CHAPTER XVII.
EKATERINA AT MOSCOW.
The Empress Ekaterina spent the summer of 1775 in the alentours of Moscow, honouring with her presence the village of Kolomensk, and then that of Chërnaya-griaz, which she had bought from Prince Kantomir. It had been named in honour of its new mistress Tzaritzin. She, in buying it, intended it to take the place of the Muscovite Tzarskoë-selo.
On the borders of a dark forest, in the midst of fallen maples, a two-storied wooden palace had been hastily erected, with a few outhouses, some stables and a poultry yard.
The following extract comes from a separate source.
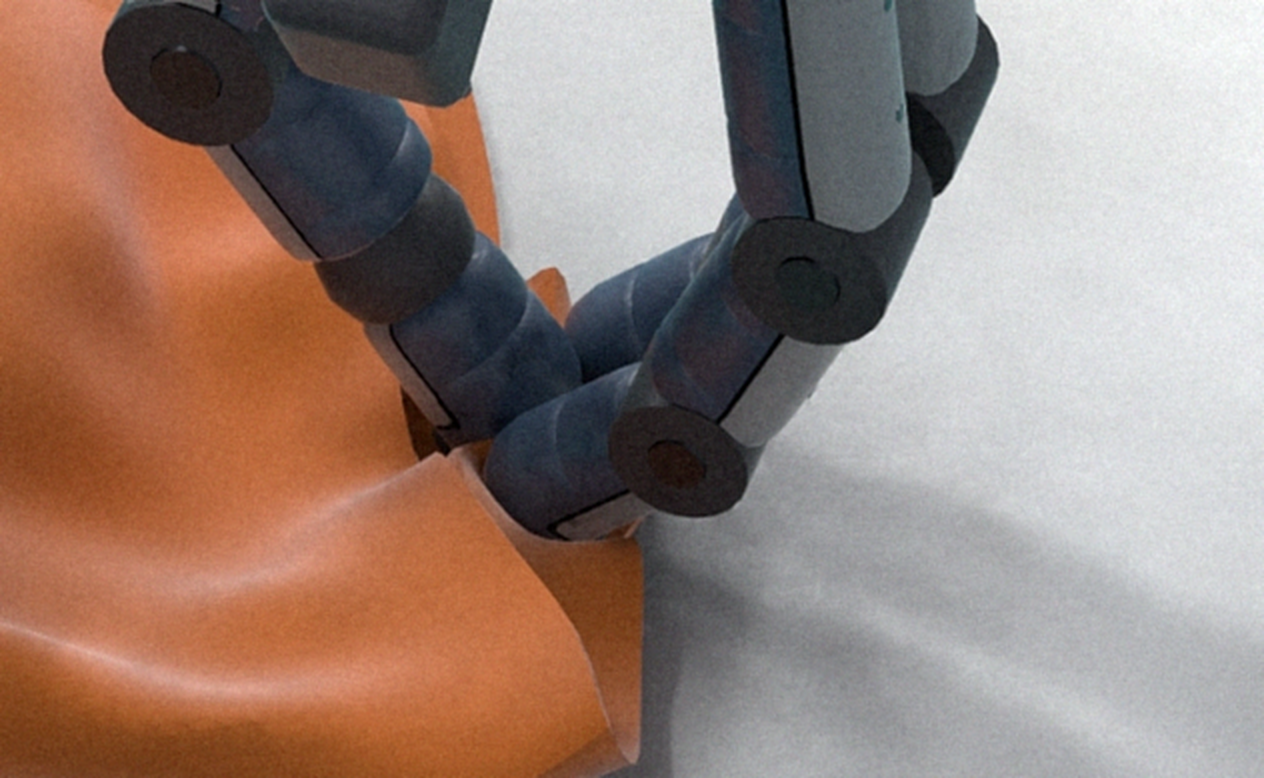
From the windows of her new palace the empress could admire the extensive and deep clear lakelets shaded by wooded hills, the boundless newly-mown plains, with, scattered here and there, the white shirts of the mowers, and the blue and red sarafans of the hay-makers. Beyond these plains others could be seen, yet untouched by the sickle, sparkling in all their emerald beauty; and again, beyond these, the newly-ploughed corn-fields, and behind these, as far as the eye could reach, green plains and wooded hills; all this coloured and warmed by a lovely sun in a blue cloudless sky.
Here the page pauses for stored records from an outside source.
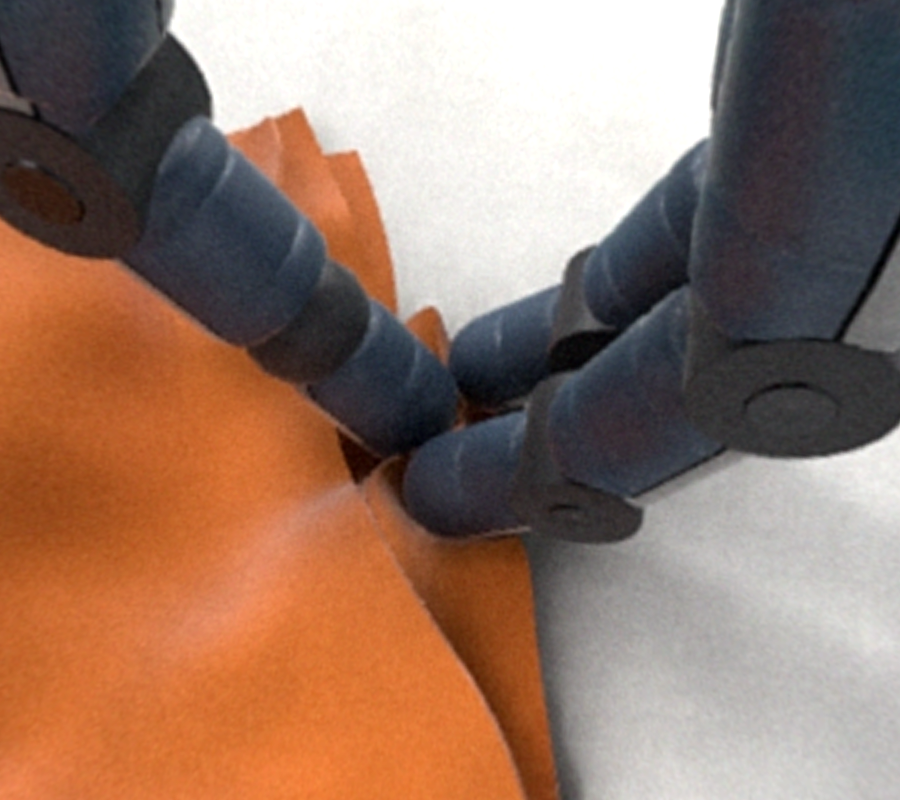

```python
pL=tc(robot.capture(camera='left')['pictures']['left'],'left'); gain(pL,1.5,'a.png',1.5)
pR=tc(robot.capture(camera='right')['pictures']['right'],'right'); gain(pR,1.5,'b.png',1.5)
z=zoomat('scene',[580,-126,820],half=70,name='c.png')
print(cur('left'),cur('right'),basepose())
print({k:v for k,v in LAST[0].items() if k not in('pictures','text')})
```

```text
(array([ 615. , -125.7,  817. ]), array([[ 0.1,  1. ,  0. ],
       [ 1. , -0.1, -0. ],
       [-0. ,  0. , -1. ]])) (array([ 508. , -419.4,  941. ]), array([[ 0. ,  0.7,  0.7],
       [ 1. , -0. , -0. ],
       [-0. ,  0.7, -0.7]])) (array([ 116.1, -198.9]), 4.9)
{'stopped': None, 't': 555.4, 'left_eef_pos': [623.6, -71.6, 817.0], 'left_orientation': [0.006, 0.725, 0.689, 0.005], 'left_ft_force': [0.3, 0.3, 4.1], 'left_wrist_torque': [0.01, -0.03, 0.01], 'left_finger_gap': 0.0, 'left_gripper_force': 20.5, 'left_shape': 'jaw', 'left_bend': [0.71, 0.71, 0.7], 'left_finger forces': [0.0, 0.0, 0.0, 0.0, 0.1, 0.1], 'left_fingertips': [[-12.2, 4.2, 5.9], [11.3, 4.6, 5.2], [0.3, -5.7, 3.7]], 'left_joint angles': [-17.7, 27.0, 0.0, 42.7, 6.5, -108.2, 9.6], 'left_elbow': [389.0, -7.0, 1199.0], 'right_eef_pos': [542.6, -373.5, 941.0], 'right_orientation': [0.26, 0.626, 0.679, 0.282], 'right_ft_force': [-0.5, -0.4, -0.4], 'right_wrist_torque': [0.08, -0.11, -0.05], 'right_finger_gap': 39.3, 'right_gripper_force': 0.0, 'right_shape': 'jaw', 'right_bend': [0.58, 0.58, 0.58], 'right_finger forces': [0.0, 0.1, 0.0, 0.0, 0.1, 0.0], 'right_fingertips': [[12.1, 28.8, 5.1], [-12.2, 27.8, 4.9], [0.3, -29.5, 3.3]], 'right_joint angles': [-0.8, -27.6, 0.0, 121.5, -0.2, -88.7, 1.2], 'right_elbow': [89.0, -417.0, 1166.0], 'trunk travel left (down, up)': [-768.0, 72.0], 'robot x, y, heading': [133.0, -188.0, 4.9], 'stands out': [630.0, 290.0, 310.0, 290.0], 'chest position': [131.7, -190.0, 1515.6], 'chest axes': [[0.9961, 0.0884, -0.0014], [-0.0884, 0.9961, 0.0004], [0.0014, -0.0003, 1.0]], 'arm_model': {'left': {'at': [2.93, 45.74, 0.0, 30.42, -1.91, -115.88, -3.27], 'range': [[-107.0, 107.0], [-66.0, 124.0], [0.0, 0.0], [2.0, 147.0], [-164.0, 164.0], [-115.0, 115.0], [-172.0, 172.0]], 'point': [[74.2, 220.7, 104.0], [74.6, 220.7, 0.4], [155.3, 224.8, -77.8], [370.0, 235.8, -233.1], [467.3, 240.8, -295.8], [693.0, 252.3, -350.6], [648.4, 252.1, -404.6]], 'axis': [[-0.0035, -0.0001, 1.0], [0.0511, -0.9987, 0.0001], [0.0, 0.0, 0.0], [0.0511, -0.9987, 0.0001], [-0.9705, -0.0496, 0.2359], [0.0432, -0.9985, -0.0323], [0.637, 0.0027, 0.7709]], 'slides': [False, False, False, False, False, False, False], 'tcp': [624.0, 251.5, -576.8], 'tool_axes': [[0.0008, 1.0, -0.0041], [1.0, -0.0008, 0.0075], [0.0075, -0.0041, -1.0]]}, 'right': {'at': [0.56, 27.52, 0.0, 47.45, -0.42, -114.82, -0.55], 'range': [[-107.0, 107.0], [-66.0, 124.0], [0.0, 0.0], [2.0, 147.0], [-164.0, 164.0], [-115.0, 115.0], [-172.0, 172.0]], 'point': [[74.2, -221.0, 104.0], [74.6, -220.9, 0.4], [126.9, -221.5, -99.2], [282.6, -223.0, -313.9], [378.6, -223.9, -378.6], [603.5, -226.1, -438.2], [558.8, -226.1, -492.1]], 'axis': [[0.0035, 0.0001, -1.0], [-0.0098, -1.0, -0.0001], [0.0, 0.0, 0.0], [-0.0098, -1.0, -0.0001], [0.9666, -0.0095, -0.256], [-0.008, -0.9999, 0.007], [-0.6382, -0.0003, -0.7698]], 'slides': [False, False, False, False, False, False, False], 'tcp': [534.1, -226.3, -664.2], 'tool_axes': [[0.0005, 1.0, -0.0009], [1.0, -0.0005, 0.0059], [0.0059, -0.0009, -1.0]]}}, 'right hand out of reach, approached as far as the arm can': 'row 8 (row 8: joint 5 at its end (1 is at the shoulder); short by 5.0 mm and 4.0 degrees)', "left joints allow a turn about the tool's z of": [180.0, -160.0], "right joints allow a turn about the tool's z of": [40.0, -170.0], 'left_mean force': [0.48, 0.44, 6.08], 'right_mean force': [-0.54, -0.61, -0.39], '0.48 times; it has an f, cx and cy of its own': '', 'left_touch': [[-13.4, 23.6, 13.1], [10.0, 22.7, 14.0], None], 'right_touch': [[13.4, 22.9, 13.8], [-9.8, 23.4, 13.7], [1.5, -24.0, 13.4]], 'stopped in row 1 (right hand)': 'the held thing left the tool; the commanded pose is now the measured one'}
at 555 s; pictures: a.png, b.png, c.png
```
Life here was simple and free. Through the constantly open windows the scent of the newly-mown hay and of the forest depths penetrated everywhere. Often would a blackbird fly in from the river, and from the plains came the grasshoppers and the moths. From the early morning the whole Court would be scattered in the forest, picking flowers, looking for mushrooms, fishing or sailing on the lakes, riding and driving in the neighbourhood. Ekaterina, for the time being clothed in a simple white morning robe, and wearing a cap over her simply twisted hair, would be seated at her writing table, writing out schemes and drafts of various ukases, or letters to the Parisian philosopher and publiciste Baron Grimme. She complained to him that her servants would not give her more than two quills a day, as they knew very well that she could not regard with indifference a piece of white paper and a well-trimmed quill, but must sit down and indulge her mania for paper soiling.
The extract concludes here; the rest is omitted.